Jak się poznaliście?James#9
Siedziałaś właśnie z Lily w przedziale,polubiłyście się ostatnio.Lily już od odjazdu ze stacji,zaczęła Ci opowiadać o Jamesie,wciąż tylko ten James,James,James.
Zapytałaś w końcu Lily,czy jej się to podoba,te całe "nękanie",lecz ona Ci odpowiedziała stanowczym NIE.
-Witam piękne panie-powiedział znienawidzony przez rudowłosą głos
-Witam szanownego pana,bo pewnie Lily by chciała żeby Cię tutaj nie było-odpowiedziałaś
James nie zważając na minę Lily rozsiadł się obok niej wygodnie i krzyknął:
-Chłopaki,można!!!!-krzyknął okularnik
Nim zdążyłyście zaprzeczyć do przedziału weszła 3 pozostałych huncwotów.Black jak to on ma w zwyczaju rozsiadł się wygodnie koło Ciebie,razem z Remusem a Peter usiadł w kącie koło Jamesa
-No Lily,może nas przestawisz-powiedział zalotnie Syriusz patrząc na ciebie
Lily tylko zarzuciła fochem i zaczęła się wpatrywać w okno.
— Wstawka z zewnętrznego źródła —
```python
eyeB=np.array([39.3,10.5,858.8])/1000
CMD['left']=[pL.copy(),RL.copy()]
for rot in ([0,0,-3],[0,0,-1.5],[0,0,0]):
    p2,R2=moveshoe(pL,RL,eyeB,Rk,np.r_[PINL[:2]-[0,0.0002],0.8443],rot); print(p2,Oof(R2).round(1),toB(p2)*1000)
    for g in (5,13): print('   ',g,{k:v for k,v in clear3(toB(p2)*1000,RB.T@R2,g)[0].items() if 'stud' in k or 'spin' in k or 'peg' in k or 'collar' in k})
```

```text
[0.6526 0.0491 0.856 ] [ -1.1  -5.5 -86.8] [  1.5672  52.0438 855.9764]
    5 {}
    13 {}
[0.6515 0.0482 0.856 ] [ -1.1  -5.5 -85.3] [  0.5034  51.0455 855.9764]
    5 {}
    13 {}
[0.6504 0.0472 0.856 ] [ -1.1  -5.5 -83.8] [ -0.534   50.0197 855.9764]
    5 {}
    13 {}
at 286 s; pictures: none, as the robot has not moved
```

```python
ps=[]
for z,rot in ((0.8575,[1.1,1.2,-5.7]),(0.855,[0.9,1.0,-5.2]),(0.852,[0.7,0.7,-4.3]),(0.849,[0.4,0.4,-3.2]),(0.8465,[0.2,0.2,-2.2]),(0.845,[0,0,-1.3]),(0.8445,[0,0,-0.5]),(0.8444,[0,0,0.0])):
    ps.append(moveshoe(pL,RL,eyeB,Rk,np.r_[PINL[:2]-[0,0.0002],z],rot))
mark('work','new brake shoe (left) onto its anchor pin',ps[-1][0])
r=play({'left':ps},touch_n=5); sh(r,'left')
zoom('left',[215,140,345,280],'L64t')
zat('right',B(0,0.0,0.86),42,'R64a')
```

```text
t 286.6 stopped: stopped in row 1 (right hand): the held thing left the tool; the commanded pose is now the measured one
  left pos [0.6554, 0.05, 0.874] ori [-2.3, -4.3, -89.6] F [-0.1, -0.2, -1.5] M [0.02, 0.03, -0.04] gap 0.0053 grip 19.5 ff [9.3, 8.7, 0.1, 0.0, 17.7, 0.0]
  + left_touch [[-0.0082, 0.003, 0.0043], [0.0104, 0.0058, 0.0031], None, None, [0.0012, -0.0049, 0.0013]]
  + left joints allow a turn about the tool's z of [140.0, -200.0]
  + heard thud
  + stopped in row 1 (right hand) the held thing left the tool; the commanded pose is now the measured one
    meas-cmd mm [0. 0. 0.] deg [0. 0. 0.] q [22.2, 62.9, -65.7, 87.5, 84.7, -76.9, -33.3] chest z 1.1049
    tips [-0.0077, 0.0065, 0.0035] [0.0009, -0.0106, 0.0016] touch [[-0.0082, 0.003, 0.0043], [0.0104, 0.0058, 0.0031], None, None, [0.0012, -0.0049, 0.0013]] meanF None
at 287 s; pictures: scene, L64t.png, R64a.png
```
-Nazywam się [T.I\T.N]-powiedziałaś patrząc ze wspułczuciem na Lily-chcę tylko powiedzieć,że chciałyśmy tą podróż odbyć we dwie,same-powiedziałaś naciskając na ostsnie słowo
-No,ale cóż plany się zmieniły moja droga-powiedział Syriusz przybliżając się do ciebie
-Skoro tak,no to może Lily dokończysz co mówiłaś wcześniej-powiedziałaś uśmiechając się do Lily
Ona najwyraźniej skumała o co Ci chodzi.
-Boję się Was,widząc jak się uśmiechacie-powiedział James wskazując na ciebie i na Lily palcem
-A więc jak Ci mówiłam-zaczęła Lily-bo wiesz o kogo mi chodzi-powiedziała
-Oczywiście,że tak,no ale mów-odrzekłaś
-Więc chodzi o niego...-nie dane było jej skończyć bo wtrącił się James
-O kogo chodzi?-powiedział lekko zirytowany James
-O takiego pewnego chłopaka,o którym Lily tyle gada,chodzi o to że ...-powiedziałaś-Ojej!Lily zobacz,która godzina,byłyśmy umuwione ze Severusem a musimy się jeszcze przebrać w szaty-powiedziałaś-no chłopaki wypad-zruciłaś się w stronę zdezorientowanych chłopaków.Złapałaś Jamesa za rękę i go pociągnęłaś w stronę wyjścia,Lily zaczęła to robić z pozostałymi-Do zobaczenia-powiedziałaś do Jamesa,lecz ona nagle stanął przez co na niego wpadłaś i runeliście oboje na podłogę.
-Widzę,że nie tylko Lily na mnie leci-powiedział James,lecz ty już stałaś na nogach i zatrzasnęłaś drzwi od przedziału-zapamiętaj na przyszłość Lily,zamykamy przedział następnym razem,zamykamy przedział.